Combining Biochar with Compost or Manure Improves 9 of 16 Soil Properties Compared to Biochar Alone

Biochar has attracted considerable attention as a soil amendment. The material - produced by heating biomass at high temperatures with limited oxygen, a process called pyrolysis - is porous, chemically stable, and capable of improving soil water retention, nutrient cycling, and long-term carbon storage. It does not decompose quickly, which means its effects on soil can persist for decades. But field results have been inconsistent: biochar performs well in some soils and conditions and modestly or poorly in others.

A review published in the journal Biochar, synthesizing 28 field studies from multiple countries and climates, addresses a practical question: does adding biochar alongside conventional soil amendments - compost, manure, or mineral fertilizers - produce better outcomes than applying biochar on its own? The analysis found that in a majority of measured soil properties, the combined approach outperformed biochar alone.

What the combined approach changed

The review examined 16 soil health properties across the 28 studies, including physical, chemical, and biological parameters. Co-application - biochar plus another amendment - improved nine of those sixteen compared to biochar applied alone.

The numerical results were substantial in several categories.
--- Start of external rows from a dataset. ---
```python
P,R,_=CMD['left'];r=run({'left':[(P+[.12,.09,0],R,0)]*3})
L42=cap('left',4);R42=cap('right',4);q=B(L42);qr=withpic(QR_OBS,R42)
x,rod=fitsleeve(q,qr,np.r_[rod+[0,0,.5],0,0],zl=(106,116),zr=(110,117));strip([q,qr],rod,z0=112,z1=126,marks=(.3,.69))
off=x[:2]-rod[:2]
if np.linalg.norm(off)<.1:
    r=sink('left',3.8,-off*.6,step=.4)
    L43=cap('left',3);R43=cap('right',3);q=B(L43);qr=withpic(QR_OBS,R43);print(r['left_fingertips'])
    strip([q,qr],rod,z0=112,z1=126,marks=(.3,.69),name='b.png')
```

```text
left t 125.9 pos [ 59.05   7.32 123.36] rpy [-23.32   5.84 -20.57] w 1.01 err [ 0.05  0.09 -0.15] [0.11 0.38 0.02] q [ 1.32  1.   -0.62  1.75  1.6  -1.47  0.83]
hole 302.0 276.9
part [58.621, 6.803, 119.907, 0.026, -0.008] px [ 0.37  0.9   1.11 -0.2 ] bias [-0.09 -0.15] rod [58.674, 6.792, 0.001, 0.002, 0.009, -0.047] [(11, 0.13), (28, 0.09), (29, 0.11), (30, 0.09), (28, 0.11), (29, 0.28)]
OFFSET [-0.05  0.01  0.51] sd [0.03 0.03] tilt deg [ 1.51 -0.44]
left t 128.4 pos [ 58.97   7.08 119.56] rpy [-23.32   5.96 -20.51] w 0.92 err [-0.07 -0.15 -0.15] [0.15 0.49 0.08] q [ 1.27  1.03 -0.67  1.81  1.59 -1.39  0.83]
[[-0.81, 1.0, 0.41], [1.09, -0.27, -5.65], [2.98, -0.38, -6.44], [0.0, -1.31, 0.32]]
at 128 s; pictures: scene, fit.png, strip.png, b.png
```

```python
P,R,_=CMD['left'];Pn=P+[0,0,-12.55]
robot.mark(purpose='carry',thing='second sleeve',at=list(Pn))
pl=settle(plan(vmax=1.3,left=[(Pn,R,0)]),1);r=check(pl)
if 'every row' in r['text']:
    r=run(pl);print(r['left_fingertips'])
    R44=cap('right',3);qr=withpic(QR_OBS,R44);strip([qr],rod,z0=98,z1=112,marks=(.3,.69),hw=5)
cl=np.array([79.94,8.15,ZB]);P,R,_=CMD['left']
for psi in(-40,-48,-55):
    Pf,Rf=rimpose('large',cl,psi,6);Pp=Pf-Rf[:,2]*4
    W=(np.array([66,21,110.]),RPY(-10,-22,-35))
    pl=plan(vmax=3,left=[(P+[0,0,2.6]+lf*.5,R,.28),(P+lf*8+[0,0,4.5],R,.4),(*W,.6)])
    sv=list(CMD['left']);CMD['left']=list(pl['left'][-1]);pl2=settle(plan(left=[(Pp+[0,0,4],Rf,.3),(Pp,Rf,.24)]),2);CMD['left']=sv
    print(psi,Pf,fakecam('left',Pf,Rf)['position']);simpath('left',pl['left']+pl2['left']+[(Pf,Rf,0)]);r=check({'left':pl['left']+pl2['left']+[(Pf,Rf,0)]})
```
Soil phosphorus levels increased by as much as 76 percent in some comparisons when biochar was paired with organic amendments. Cation exchange capacity - the soil's ability to hold positively charged nutrients that would otherwise leach away with water - improved by more than 50 percent on average. Soil water content, aggregate stability (how well soil particles clump into stable structures that resist erosion), and hydraulic conductivity (how water moves through soil) also showed consistent improvements.

Biological responses were equally notable. Multiple studies reported increases in microbial biomass and enzyme activity, both of which signal active nutrient cycling. The proposed mechanism combines two complementary effects: biochar's porous structure provides physically protected microhabitats where bacteria and fungi can shelter from predation and desiccation, while the organic amendments supply the carbon and nitrogen that those microbes need as food.

Organic co-amendments outperformed inorganic ones

Not all amendment combinations performed equally. Biochar paired with organic materials - compost or manure - produced more consistent improvements than biochar combined with inorganic fertilizers alone. This likely reflects the microbial ecology explanation: organic amendments feed the soil biology that takes up residence in biochar's pores, whereas synthetic fertilizers do not contribute meaningfully to microbial habitat or long-term soil structure.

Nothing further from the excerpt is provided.